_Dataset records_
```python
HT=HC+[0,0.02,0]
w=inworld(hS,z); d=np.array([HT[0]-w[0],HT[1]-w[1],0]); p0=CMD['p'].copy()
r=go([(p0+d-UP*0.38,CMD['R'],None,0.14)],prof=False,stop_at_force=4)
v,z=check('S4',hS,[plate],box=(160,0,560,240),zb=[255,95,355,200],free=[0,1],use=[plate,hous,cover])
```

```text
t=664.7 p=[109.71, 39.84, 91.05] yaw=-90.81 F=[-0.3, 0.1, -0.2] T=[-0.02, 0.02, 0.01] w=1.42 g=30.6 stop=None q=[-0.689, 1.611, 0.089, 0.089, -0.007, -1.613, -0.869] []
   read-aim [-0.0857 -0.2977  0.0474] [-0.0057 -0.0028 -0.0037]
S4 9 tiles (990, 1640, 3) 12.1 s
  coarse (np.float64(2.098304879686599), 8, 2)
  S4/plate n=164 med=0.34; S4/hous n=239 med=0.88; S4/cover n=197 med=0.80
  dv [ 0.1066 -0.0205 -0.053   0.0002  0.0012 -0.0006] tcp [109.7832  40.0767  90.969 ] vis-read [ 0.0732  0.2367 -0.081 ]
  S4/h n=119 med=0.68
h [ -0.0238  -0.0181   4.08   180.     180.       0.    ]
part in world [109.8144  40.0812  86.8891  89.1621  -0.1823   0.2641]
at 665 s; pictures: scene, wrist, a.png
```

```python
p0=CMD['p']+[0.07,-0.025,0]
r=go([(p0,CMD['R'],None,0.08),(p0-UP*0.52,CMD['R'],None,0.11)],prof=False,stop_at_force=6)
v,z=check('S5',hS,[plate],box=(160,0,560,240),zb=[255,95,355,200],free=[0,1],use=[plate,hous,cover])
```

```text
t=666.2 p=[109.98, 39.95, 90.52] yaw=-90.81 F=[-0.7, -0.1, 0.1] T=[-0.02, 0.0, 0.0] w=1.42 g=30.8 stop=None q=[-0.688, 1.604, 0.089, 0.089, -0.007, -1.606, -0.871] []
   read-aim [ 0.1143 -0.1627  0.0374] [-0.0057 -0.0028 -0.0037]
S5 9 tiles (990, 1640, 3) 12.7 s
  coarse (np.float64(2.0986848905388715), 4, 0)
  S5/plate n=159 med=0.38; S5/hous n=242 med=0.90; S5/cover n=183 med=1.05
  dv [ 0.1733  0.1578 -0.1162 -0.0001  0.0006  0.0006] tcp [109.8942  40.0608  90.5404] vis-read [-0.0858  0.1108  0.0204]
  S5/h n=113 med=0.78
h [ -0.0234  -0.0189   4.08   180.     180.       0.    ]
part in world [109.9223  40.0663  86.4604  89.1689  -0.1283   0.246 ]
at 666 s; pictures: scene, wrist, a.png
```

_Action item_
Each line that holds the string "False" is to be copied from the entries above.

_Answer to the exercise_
r=go([(p0+d-UP*0.38,CMD['R'],None,0.14)],prof=False,stop_at_force=4)
r=go([(p0,CMD['R'],None,0.08),(p0-UP*0.52,CMD['R'],None,0.11)],prof=False,stop_at_force=6)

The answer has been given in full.